Structural insights into the inhibition of the extended-spectrum beta-lactamase PER-2 by Avibactam

MELINA RUGGIERO; KRISZTINA M. PAPP-WALLACE; FLORENCIA BRUNETTI; MELISSA D. BARNES; ROBERT A. BONOMO; GABRIEL GUTKIND; SEBASTIÁN KLINKE *CO-CORRESPONDING AUTHOR; PABLO POWER *CO-CORRESPONDING AUTHOR

ANTIMICROBIAL AGENTS AND CHEMOTHERAPY

AMER SOC MICROBIOLOGY

Año: 2019 vol. 63

0066-4804

The diazabicyclooctane (DBO) avibactam (AVI) reversibly inactivates most serine-beta-lactamases. Previous investigations showed that inhibition constants of AVI towards class A PER-2 are reminiscent of values observed for class C and D beta-lactamases (i.e., k2/K ≈10^3 M-1s-1), but lower than other class A beta-lactamases (i.e., k2/K 10^4-10^5 M-1s-1). Herein, biochemical and structural studies were conducted with PER-2 and AVI to explore these differences. Furthermore, biochemical studies on Arg220 and Thr237 variants with AVI were conducted to gain deeper insight into the mechanism of PER-2 inactivation.
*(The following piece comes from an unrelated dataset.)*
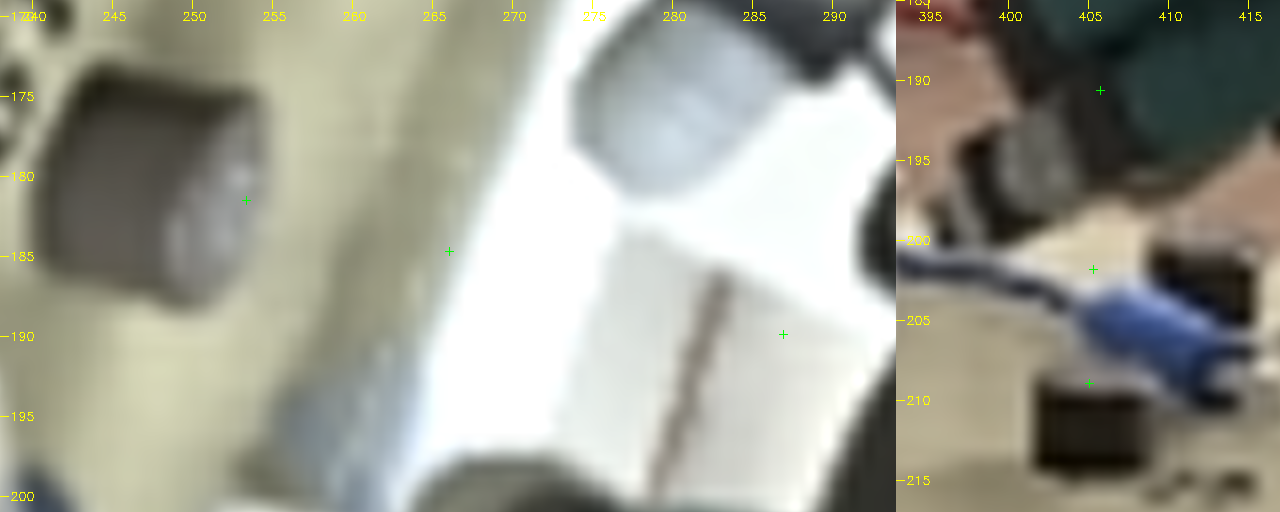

The main biochemical and structural observations revealed the following: (i) both amino-acid substitutions in Arg220 and the rich hydrophobic content in the active site hinder the binding of catalytic waters and acylation, impairing AVI inhibition; (ii) movement of Ser130 upon binding of AVI favors the formation of a hydrogen bond with the sulfate group of AVI; (iii) the Thr237Ala substitution alters the AVI inhibition constants. The acylation constant (k2/K) of PER-2 by AVI is primarily influenced by stabilizing hydrogen bonds involving AVI and important residues such as Thr237 and Arg220 (variants in Arg220 demonstrate a dramatic reduction in k2/K). We also observed that displacement of Ser130 side chain impairs AVI acylation, an observation not made in other extended-spectrum beta-lactamases (ESBLs). Comparatively, relebactam combined with a beta-lactam is more potent against Escherichia coli producing PER-2 variants than beta-lactam-AVI combinations. Our findings provide a rationale for evaluating the utility of the currently available DBO inhibitors against unique ESBLs like PER-2 and anticipate the effectiveness of these inhibitors toward variants that may eventually be selected upon AVI usage.